Beranda Daerah Solo Politisi “Ingusan” Soloraya Siap Menangkan Pertarungan Pemilu 2024

Politisi “Ingusan” Soloraya Siap Menangkan Pertarungan Pemilu 2024

Suasana diskusi bertema "Politisi Ingusan Bisa Apa?" yang digelar oleh Forum Diskusi Pasar Gedhe menampilkan sejumlah politisi muda dari Soloraya. Foto: dok

 

SOLO, JOGLOSEMARNEWS.COM Para politisi muda Soloraya siap memenangkan pertarungan politik 2024. Demikian tergambar dalam sarasehan Forum Diskusi Pasar Gede yang bertema “Politisi Ingusan Bisa Apa?” di Cendhono Coffee, Pasar Gede Barat, Jumat (14/7/2023). Sarasehan dipandu Ketua PWI Surakarta, Anas Syahirul.

Hadir dalam sarasehan itu Bacaleg DPRD yang juga Ketua DPD Partai Golkar Karanganyar, Ilyas Akbar Almadani (25 tahun), Bacaleg Partai Golkar yang saat ini juga anggota DPRD Karanganyar, Arief Tri Wahyudi (28 tahun), Bacaleg DPRD yang juga menjabat Ketua DPD Partai Golkar Solo, Sekar Tandjung (26 tahun).

Lalu ada Bacaleg DPRD Boyolali dari PDIP, Muhammad Shoma Ma’rifatullah (21 tahun), Bacaleg Partai Gerindra yang sekarang menjabat anggota DPRD Solo, Yudha Sindu Riyanto (28 tahun), Bacaleg Partai Gerindra DPR RI Jateng V, Adik Sasongko (32 tahun), Bacaleg DPRD Solo dari PSI, Sonny ST (41 tahun), Bacaleg DPRD yang juga Ketua DPD PSI Klaten, Yusuf Andy Pratama (35 tahun) dan Bacaleg Partai Perindo, Sugeng Santoso.

Foto :dok panitia

Bacaleg PDIP Boyolali, Muhammad Shoma menyatakan sesungguhnya sejak kecil dididik almarhum bapaknya untuk menjadi pengusaha. “Kelas VIII saya menyisihkan uang saku untuk membeli buku ‘Di Bawah Bendera Revolusi’. Saat itu harganya Rp 500 ribu. Dari situ punya gagasan ingin berpolitik. Saya paling cocok masuk politik dari platform nasionalis. Alhamdulillah DPC PDIP Boyolali menyiapkan 10 caleg muda di Boyolali. Langsung diberi bimbingan dari Pak Seno (Seno Kusumoharyo-red),” ujar pemuda yang mengidolakan Bung Karno ini.

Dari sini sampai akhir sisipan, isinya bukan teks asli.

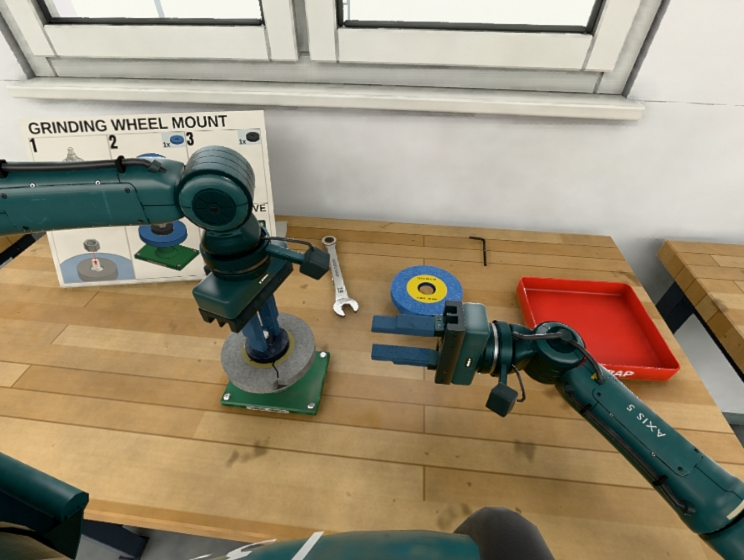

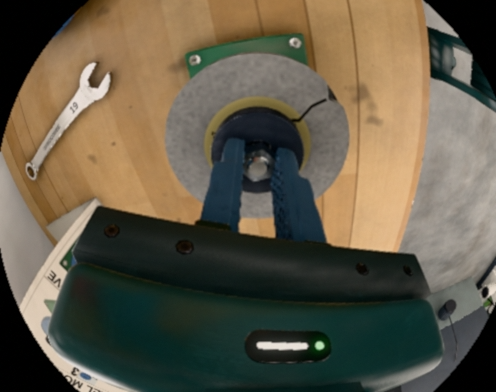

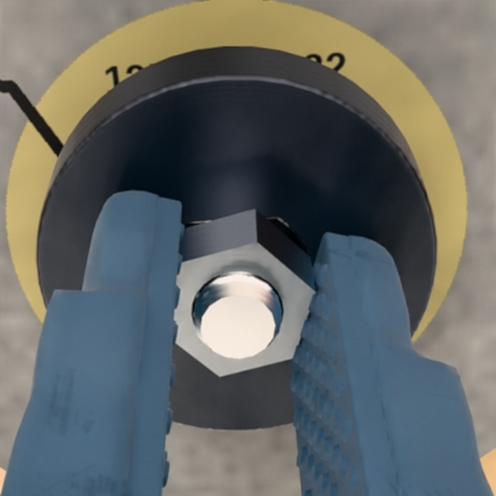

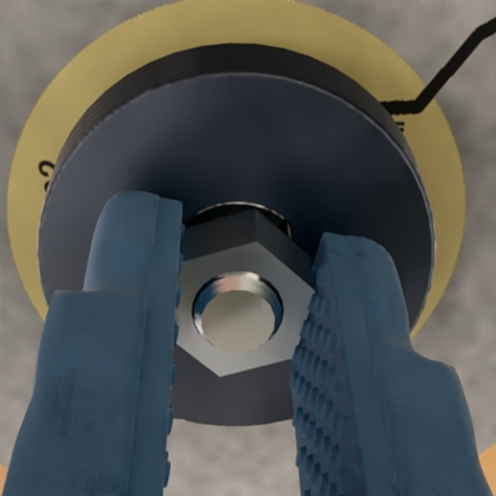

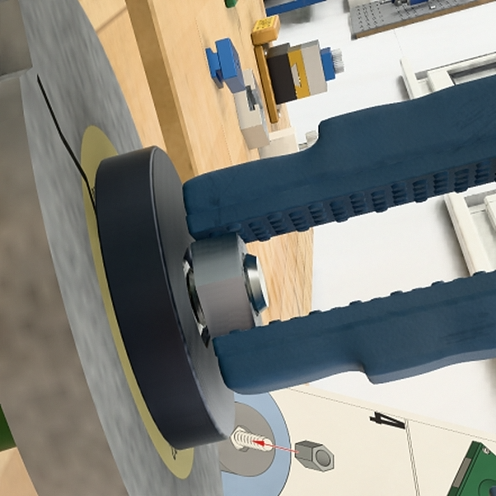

Bacaleg DPR RI dari Partai Gerindra, Adik Sasongko, menyatakan, masuk politik karena saran dari bapaknya. “Saya anak orang biasa. Ayah seorang penjaga WC Umum di Pasar Nusukan. Saya memutuskan terjun politik karena ‘dhawuh’ Bapak. Beliau mengatakan, bila kedua tangan hanya bisa untuk membantu 70 orang buat apa? Maju saja, agar dua tanganmu bisa untuk membantu orang lebih banyak, demikian kata bapak saya,” tutur pemilik Kafe Omah Prahu di kawasan Waduk Cengklik yang mengagumi Gibran Rakabuming ini.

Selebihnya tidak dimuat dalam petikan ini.